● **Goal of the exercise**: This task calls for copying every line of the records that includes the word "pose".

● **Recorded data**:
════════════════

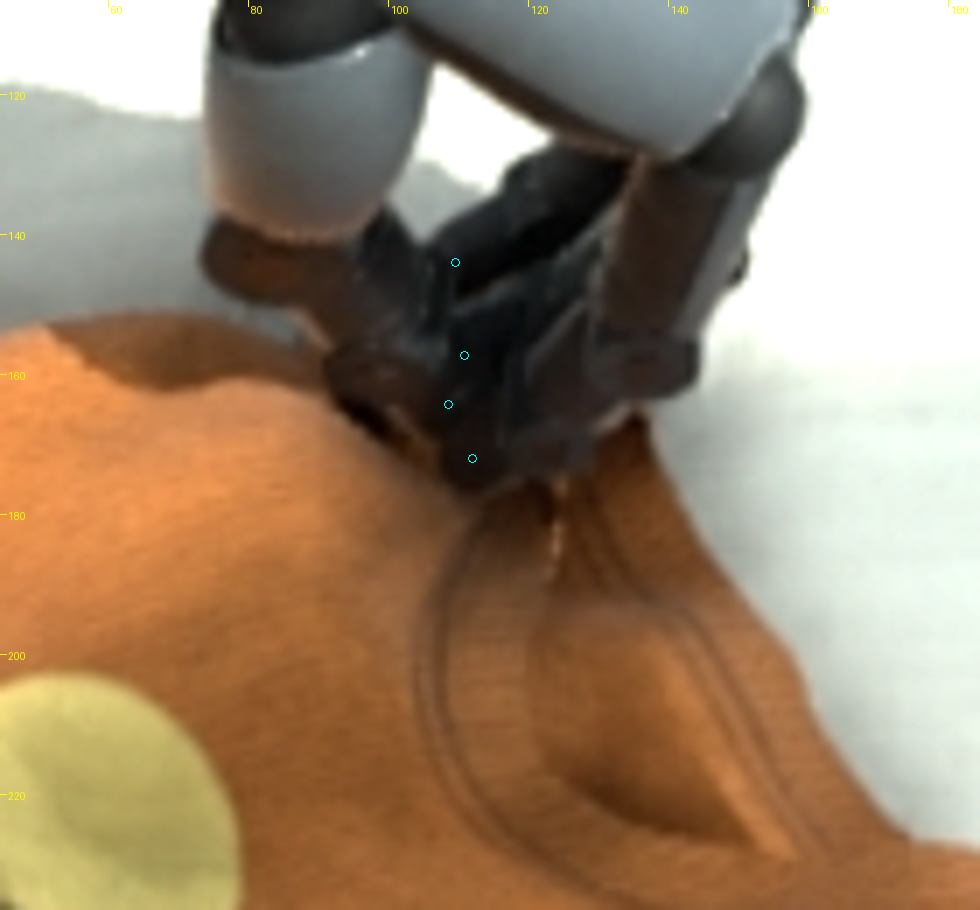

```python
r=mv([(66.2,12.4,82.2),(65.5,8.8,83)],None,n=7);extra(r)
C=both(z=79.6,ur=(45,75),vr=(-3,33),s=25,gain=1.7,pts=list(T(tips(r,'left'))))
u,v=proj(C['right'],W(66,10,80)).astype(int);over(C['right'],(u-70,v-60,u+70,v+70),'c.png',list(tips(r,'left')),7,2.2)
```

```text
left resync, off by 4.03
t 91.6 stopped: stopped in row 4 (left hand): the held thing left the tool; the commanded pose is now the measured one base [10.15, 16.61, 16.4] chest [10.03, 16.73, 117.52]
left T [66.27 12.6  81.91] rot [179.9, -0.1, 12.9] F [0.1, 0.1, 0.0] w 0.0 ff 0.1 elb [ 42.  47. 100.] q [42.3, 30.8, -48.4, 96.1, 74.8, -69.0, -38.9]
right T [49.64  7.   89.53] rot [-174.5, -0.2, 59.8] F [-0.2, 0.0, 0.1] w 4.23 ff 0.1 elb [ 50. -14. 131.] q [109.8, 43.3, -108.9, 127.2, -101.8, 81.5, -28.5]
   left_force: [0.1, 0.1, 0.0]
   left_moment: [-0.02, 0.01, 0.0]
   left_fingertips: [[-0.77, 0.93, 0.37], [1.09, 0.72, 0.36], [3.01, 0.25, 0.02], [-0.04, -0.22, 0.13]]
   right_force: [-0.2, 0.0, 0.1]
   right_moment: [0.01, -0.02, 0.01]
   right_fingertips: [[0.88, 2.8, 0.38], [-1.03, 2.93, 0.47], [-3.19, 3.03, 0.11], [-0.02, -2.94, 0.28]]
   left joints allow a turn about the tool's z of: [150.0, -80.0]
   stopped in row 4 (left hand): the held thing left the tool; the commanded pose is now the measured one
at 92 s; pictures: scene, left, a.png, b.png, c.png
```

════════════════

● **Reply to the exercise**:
t 91.6 stopped: stopped in row 4 (left hand): the held thing left the tool; the commanded pose is now the measured one base [10.15, 16.61, 16.4] chest [10.03, 16.73, 117.52]
   stopped in row 4 (left hand): the held thing left the tool; the commanded pose is now the measured one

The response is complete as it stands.